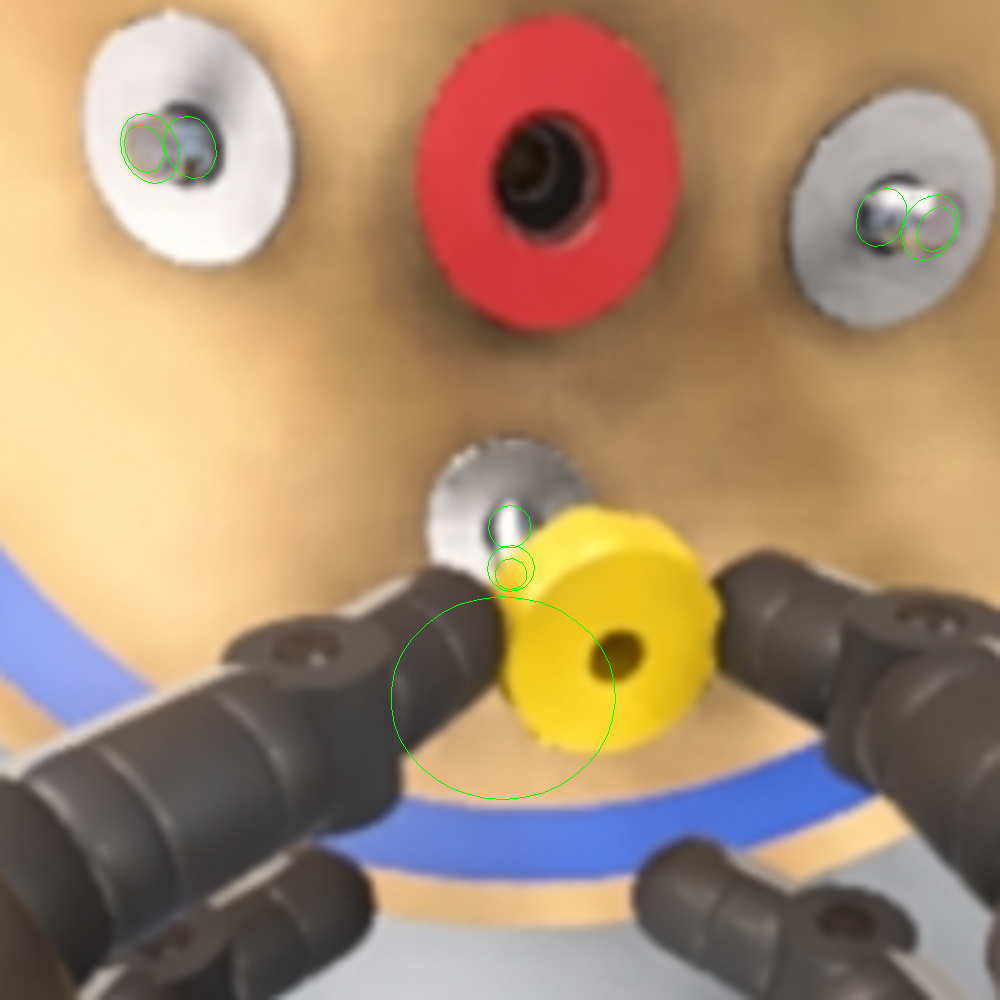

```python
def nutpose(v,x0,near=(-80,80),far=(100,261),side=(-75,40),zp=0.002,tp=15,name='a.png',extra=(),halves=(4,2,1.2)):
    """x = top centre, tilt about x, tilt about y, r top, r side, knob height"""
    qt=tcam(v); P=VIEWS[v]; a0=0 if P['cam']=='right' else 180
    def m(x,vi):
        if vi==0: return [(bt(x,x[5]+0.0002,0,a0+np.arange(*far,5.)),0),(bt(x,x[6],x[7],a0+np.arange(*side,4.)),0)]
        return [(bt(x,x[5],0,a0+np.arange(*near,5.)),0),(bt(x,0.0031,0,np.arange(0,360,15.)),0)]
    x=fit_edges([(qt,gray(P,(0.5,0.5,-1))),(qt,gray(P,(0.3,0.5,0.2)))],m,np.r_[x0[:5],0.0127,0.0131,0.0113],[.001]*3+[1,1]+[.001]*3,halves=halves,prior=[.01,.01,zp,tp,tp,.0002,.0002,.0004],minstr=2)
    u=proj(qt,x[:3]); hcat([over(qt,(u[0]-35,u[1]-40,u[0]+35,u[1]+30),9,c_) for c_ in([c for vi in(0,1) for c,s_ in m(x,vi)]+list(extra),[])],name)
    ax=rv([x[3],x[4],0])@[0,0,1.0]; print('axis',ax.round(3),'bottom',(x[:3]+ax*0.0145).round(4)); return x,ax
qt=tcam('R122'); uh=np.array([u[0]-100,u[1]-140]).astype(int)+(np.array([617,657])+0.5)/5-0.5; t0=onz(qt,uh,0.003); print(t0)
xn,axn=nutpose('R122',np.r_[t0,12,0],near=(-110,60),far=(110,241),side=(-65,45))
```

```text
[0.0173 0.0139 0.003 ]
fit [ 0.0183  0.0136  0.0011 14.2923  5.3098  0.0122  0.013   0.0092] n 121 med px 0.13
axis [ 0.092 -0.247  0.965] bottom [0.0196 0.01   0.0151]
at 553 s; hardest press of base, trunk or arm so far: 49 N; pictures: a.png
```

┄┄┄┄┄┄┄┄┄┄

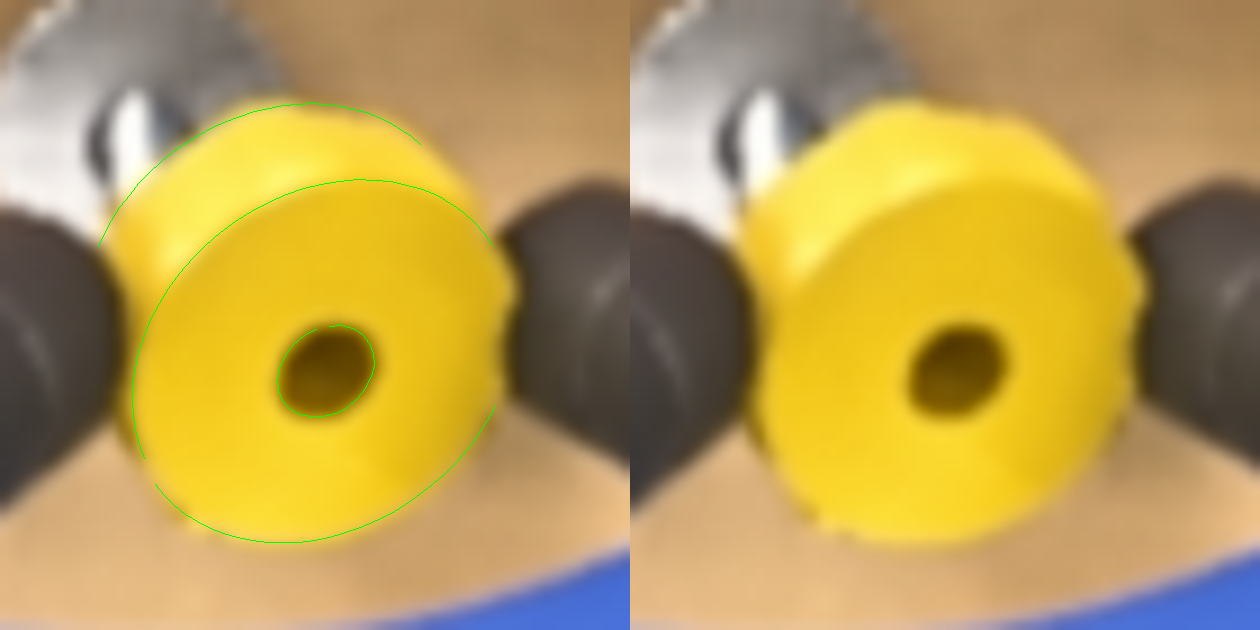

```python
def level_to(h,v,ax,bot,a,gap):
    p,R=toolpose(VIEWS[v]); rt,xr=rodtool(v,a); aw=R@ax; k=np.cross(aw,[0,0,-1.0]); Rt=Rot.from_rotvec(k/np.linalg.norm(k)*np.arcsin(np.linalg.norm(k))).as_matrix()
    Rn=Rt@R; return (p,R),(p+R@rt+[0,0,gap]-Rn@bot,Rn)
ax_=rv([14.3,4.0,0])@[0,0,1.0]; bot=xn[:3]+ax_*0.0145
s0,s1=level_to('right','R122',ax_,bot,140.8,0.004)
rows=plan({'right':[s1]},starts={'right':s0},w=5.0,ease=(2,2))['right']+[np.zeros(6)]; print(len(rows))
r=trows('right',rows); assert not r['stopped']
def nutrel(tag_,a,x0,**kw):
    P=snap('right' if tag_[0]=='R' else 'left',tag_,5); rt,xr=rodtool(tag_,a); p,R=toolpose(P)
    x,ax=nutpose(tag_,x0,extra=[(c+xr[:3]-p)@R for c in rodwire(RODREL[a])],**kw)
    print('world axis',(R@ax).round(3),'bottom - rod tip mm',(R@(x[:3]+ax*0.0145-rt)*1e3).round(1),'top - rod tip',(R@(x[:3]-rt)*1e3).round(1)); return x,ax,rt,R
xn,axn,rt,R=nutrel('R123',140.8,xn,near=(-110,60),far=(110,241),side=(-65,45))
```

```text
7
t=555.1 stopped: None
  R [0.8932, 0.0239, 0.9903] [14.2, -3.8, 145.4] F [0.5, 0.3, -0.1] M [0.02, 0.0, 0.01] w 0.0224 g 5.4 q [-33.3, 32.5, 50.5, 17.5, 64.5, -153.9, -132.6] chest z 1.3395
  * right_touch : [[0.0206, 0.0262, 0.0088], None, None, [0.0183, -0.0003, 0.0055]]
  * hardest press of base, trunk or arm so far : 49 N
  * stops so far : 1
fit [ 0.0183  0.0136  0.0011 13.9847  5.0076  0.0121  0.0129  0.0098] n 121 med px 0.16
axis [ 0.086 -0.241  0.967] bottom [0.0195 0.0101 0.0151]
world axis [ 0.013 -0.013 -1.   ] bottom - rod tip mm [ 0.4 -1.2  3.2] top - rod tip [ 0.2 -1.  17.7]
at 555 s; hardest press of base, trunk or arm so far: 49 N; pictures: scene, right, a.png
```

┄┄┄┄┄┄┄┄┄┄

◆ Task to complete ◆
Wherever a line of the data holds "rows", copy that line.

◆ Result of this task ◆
rows=plan({'right':[s1]},starts={'right':s0},w=5.0,ease=(2,2))['right']+[np.zeros(6)]; print(len(rows))
r=trows('right',rows); assert not r['stopped']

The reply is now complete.